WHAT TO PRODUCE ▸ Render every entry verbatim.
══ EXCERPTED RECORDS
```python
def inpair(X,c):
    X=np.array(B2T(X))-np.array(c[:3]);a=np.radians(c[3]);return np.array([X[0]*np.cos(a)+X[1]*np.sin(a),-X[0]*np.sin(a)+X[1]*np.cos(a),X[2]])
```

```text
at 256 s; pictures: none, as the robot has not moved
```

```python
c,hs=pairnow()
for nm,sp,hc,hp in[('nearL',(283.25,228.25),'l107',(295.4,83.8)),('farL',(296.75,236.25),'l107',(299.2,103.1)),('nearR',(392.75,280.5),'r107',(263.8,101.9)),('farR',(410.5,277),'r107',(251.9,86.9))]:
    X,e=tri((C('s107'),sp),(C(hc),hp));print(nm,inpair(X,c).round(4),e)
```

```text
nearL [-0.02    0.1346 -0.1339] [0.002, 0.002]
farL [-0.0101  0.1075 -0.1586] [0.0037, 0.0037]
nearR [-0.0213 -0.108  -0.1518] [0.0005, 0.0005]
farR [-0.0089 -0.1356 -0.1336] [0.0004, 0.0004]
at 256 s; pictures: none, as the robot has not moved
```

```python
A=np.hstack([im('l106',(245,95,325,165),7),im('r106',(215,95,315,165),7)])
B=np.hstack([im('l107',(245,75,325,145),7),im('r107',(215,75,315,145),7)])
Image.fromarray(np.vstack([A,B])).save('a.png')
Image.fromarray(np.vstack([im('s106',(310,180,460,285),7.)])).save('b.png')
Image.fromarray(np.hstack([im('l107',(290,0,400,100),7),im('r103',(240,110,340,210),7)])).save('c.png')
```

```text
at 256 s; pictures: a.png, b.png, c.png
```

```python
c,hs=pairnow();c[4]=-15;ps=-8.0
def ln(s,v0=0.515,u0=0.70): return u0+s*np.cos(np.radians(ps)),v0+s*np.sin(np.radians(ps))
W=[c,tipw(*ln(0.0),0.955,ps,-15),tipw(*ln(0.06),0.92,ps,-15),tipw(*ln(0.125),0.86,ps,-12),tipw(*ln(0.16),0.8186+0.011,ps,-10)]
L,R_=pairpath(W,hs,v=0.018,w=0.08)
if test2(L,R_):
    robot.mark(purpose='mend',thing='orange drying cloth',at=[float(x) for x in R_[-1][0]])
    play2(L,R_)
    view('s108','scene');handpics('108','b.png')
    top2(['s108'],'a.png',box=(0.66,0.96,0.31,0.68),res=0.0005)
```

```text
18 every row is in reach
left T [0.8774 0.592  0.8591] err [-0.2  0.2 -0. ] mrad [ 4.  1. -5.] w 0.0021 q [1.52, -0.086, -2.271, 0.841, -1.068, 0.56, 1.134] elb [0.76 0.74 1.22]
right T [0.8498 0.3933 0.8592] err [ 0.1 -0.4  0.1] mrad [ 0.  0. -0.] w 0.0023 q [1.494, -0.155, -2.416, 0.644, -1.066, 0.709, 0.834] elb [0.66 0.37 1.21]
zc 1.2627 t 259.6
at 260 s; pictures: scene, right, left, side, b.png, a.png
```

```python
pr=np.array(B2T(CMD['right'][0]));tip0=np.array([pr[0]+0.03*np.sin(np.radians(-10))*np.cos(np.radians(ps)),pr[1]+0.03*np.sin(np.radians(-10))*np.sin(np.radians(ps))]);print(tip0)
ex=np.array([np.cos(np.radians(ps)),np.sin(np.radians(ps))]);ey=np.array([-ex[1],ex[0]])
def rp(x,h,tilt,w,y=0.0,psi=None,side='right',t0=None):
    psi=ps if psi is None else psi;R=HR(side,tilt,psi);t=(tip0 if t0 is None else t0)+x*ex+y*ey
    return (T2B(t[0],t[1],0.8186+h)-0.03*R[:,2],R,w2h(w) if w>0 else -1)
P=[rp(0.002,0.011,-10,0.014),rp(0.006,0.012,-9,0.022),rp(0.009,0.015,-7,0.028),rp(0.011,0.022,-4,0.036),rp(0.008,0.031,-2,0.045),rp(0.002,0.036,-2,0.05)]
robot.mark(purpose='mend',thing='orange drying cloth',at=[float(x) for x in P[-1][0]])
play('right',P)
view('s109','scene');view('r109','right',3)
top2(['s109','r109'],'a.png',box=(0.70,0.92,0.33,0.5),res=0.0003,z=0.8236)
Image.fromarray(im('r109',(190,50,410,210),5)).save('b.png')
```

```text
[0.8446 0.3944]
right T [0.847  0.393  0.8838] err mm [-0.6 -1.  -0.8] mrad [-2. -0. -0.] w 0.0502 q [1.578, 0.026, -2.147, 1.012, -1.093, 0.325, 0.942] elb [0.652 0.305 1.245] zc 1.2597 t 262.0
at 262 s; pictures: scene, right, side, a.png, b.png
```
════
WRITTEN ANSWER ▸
```python
def inpair(X,c):
    X=np.array(B2T(X))-np.array(c[:3]);a=np.radians(c[3]);return np.array([X[0]*np.cos(a)+X[1]*np.sin(a),-X[0]*np.sin(a)+X[1]*np.cos(a),X[2]])
```

```text
at 256 s; pictures: none, as the robot has not moved
```

```python
c,hs=pairnow()
for nm,sp,hc,hp in[('nearL',(283.25,228.25),'l107',(295.4,83.8)),('farL',(296.75,236.25),'l107',(299.2,103.1)),('nearR',(392.75,280.5),'r107',(263.8,101.9)),('farR',(410.5,277),'r107',(251.9,86.9))]:
    X,e=tri((C('s107'),sp),(C(hc),hp));print(nm,inpair(X,c).round(4),e)
```

```text
nearL [-0.02    0.1346 -0.1339] [0.002, 0.002]
farL [-0.0101  0.1075 -0.1586] [0.0037, 0.0037]
nearR [-0.0213 -0.108  -0.1518] [0.0005, 0.0005]
farR [-0.0089 -0.1356 -0.1336] [0.0004, 0.0004]
at 256 s; pictures: none, as the robot has not moved
```

```python
A=np.hstack([im('l106',(245,95,325,165),7),im('r106',(215,95,315,165),7)])
B=np.hstack([im('l107',(245,75,325,145),7),im('r107',(215,75,315,145),7)])
Image.fromarray(np.vstack([A,B])).save('a.png')
Image.fromarray(np.vstack([im('s106',(310,180,460,285),7.)])).save('b.png')
Image.fromarray(np.hstack([im('l107',(290,0,400,100),7),im('r103',(240,110,340,210),7)])).save('c.png')
```

```text
at 256 s; pictures: a.png, b.png, c.png
```

```python
c,hs=pairnow();c[4]=-15;ps=-8.0
def ln(s,v0=0.515,u0=0.70): return u0+s*np.cos(np.radians(ps)),v0+s*np.sin(np.radians(ps))
W=[c,tipw(*ln(0.0),0.955,ps,-15),tipw(*ln(0.06),0.92,ps,-15),tipw(*ln(0.125),0.86,ps,-12),tipw(*ln(0.16),0.8186+0.011,ps,-10)]
L,R_=pairpath(W,hs,v=0.018,w=0.08)
if test2(L,R_):
    robot.mark(purpose='mend',thing='orange drying cloth',at=[float(x) for x in R_[-1][0]])
    play2(L,R_)
    view('s108','scene');handpics('108','b.png')
    top2(['s108'],'a.png',box=(0.66,0.96,0.31,0.68),res=0.0005)
```

```text
18 every row is in reach
left T [0.8774 0.592  0.8591] err [-0.2  0.2 -0. ] mrad [ 4.  1. -5.] w 0.0021 q [1.52, -0.086, -2.271, 0.841, -1.068, 0.56, 1.134] elb [0.76 0.74 1.22]
right T [0.8498 0.3933 0.8592] err [ 0.1 -0.4  0.1] mrad [ 0.  0. -0.] w 0.0023 q [1.494, -0.155, -2.416, 0.644, -1.066, 0.709, 0.834] elb [0.66 0.37 1.21]
zc 1.2627 t 259.6
at 260 s; pictures: scene, right, left, side, b.png, a.png
```

```python
pr=np.array(B2T(CMD['right'][0]));tip0=np.array([pr[0]+0.03*np.sin(np.radians(-10))*np.cos(np.radians(ps)),pr[1]+0.03*np.sin(np.radians(-10))*np.sin(np.radians(ps))]);print(tip0)
ex=np.array([np.cos(np.radians(ps)),np.sin(np.radians(ps))]);ey=np.array([-ex[1],ex[0]])
def rp(x,h,tilt,w,y=0.0,psi=None,side='right',t0=None):
    psi=ps if psi is None else psi;R=HR(side,tilt,psi);t=(tip0 if t0 is None else t0)+x*ex+y*ey
    return (T2B(t[0],t[1],0.8186+h)-0.03*R[:,2],R,w2h(w) if w>0 else -1)
P=[rp(0.002,0.011,-10,0.014),rp(0.006,0.012,-9,0.022),rp(0.009,0.015,-7,0.028),rp(0.011,0.022,-4,0.036),rp(0.008,0.031,-2,0.045),rp(0.002,0.036,-2,0.05)]
robot.mark(purpose='mend',thing='orange drying cloth',at=[float(x) for x in P[-1][0]])
play('right',P)
view('s109','scene');view('r109','right',3)
top2(['s109','r109'],'a.png',box=(0.70,0.92,0.33,0.5),res=0.0003,z=0.8236)
Image.fromarray(im('r109',(190,50,410,210),5)).save('b.png')
```

```text
[0.8446 0.3944]
right T [0.847  0.393  0.8838] err mm [-0.6 -1.  -0.8] mrad [-2. -0. -0.] w 0.0502 q [1.578, 0.026, -2.147, 1.012, -1.093, 0.325, 0.942] elb [0.652 0.305 1.245] zc 1.2597 t 262.0
at 262 s; pictures: scene, right, side, a.png, b.png
```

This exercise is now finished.